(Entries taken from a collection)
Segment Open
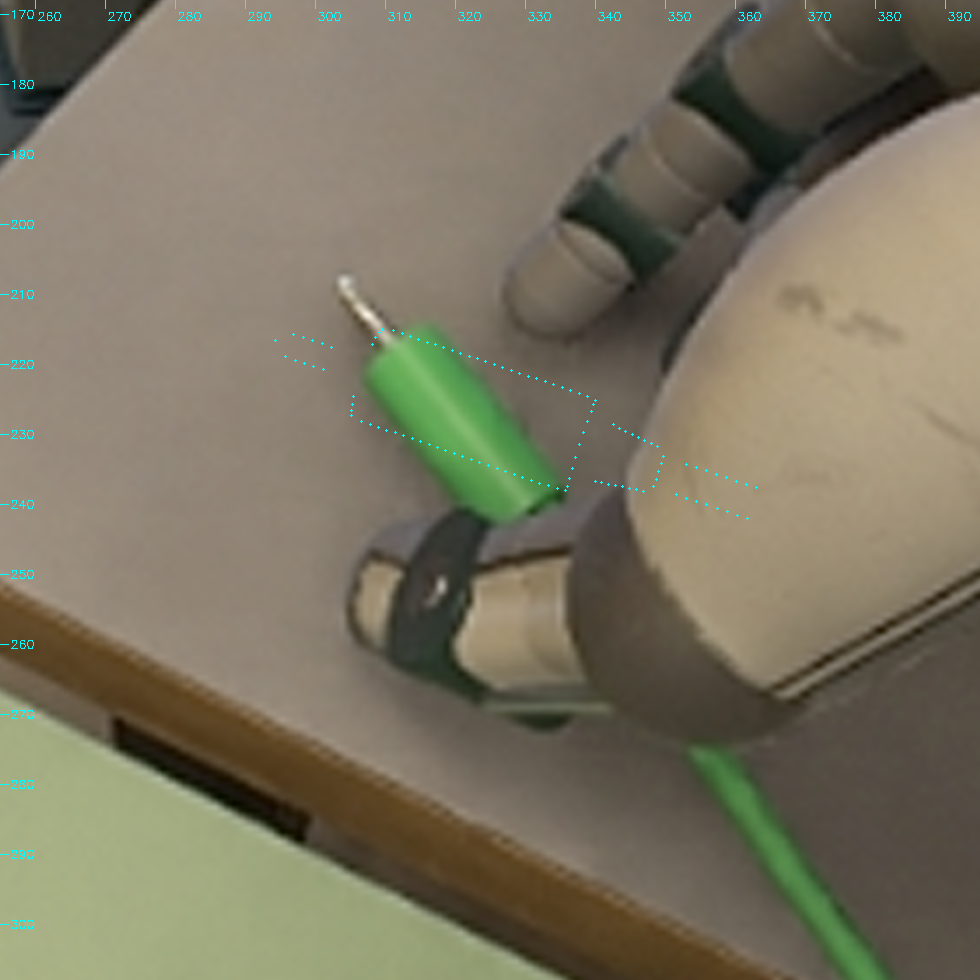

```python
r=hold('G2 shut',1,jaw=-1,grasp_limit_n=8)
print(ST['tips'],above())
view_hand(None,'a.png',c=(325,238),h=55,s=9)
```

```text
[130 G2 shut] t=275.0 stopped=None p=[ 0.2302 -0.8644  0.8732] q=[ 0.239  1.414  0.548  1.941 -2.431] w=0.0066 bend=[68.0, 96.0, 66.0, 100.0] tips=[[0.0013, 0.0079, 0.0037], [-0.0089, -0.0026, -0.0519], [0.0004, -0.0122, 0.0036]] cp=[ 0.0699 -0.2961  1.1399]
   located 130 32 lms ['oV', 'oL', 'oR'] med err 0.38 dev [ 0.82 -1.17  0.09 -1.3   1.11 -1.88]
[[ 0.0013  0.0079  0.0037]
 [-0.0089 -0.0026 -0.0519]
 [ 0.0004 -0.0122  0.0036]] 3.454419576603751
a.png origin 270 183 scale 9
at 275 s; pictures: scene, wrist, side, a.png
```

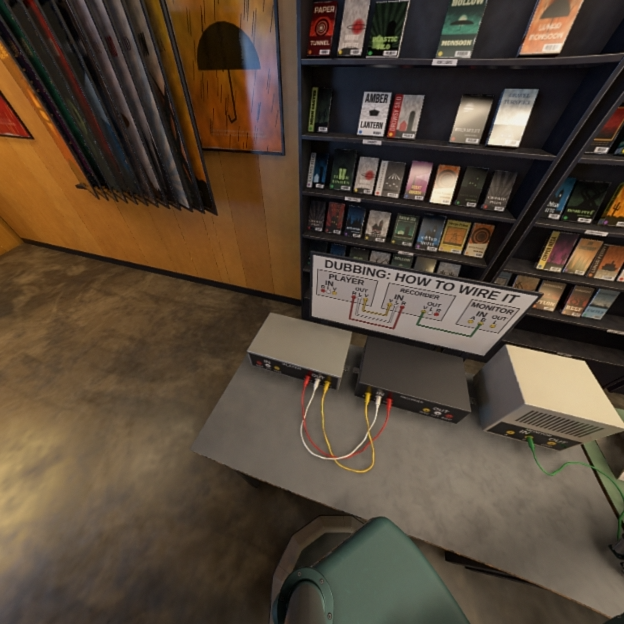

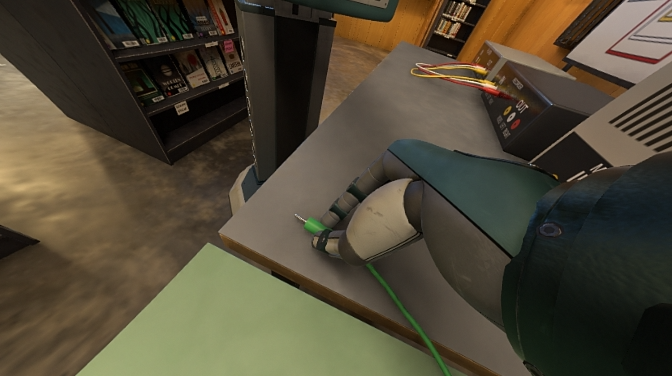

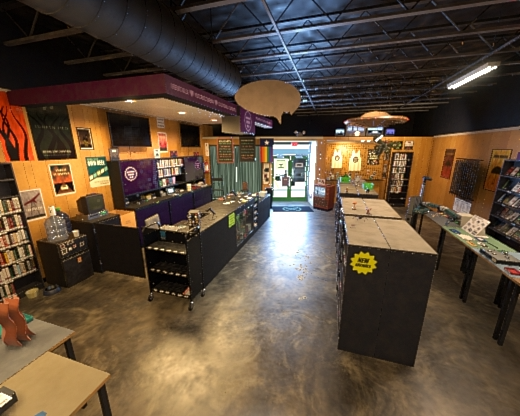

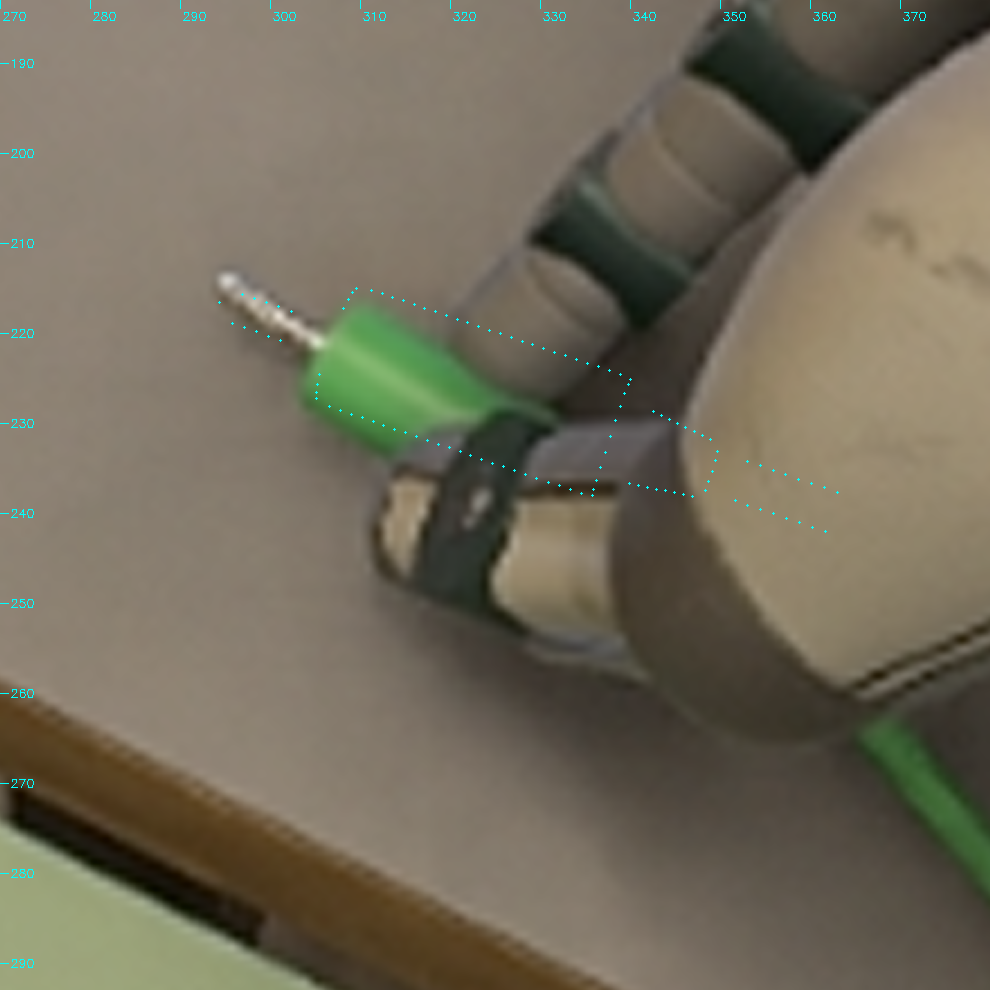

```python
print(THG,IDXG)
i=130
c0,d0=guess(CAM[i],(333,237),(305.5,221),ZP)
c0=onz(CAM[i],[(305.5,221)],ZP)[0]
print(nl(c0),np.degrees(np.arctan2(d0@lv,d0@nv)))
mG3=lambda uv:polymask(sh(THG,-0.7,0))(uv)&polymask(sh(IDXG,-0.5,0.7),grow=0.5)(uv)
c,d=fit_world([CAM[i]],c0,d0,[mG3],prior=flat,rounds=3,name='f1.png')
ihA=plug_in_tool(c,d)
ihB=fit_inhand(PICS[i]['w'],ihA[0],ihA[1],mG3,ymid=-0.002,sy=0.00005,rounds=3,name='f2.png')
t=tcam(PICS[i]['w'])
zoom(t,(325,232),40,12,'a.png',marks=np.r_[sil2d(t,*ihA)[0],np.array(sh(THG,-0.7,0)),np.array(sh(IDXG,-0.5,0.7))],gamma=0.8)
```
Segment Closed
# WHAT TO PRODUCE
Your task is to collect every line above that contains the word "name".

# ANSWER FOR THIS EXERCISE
c,d=fit_world([CAM[i]],c0,d0,[mG3],prior=flat,rounds=3,name='f1.png')
ihB=fit_inhand(PICS[i]['w'],ihA[0],ihA[1],mG3,ymid=-0.002,sy=0.00005,rounds=3,name='f2.png')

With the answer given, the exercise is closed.